Impact On The Development Of Law In This Area
The High Court’s decision in Monteverde is welcomed as an authoritative clarification on the meaning of “basic rate of pay” in relation to calculating overtime payments. Its approach is also consistent with how basic wages which purport to be inclusive of overtime payments are treated in preceding Singapore and Malaysian cases.
(i) In Xuyi Building Engineering Co v Li Aidong and another and another appeal [2010] 4 SLR 1041, two basic rates of pay were provided for in the employment contract for the calculation of additional payments. The Singapore High Court rejected the rate which purported to include the full overtime payment due to its inconsistency with s38(4) EA.
(ii) In Eng Giap Public Motor Bus Co Ltd v Gan Eng Keng & ors [1975] 1 MLJ 106, the employer was found to be in contravention of s60(3) of the Employment Ordinance (equivalent of s38(4) EA) by splitting the basic salary into two components – wages for normal hours and wages for overtime hours.
A practical implication of the Monteverde decision is that overtime payment cannot form part of the basic salary, even if so agreed by the parties; it must be calculated separately from the basic rate of pay.
Concluding Words
The High Court’s decision in Monteverde is a welcome development in employment law for both employers and employees. It aligns the treatment of basic rate of pay in practice strictly to the EA and clarifies how overtime pay is to be calculated.

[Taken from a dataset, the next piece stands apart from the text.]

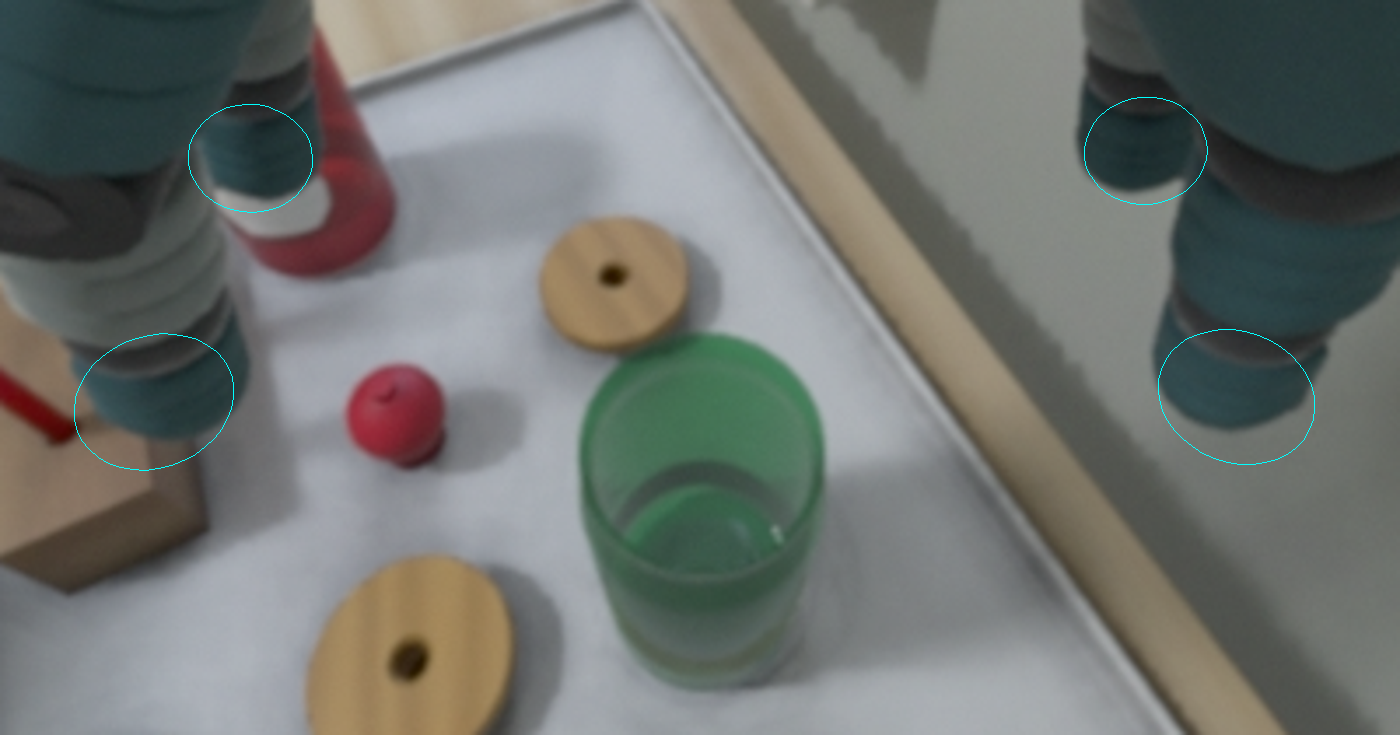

This decision provides a greater degree of certainty to employers, allowing them to structure their employment contracts to ensure that they do not fall foul of the provisions in the EA pertaining to the number of working hours, salary and overtime payment.
The approach taken by the High Court also ensures efficacy of the safeguards in the EA as intended by Parliament, and reiterates that any condition of service which is less favourable to an employee than those prescribed in the EA, for example, contractually prohibiting the payment of overtime pay, or contractually stipulating a maximum number of working hours beyond the statutory limit of 44 hours a week, will be treated as illegal, null and void.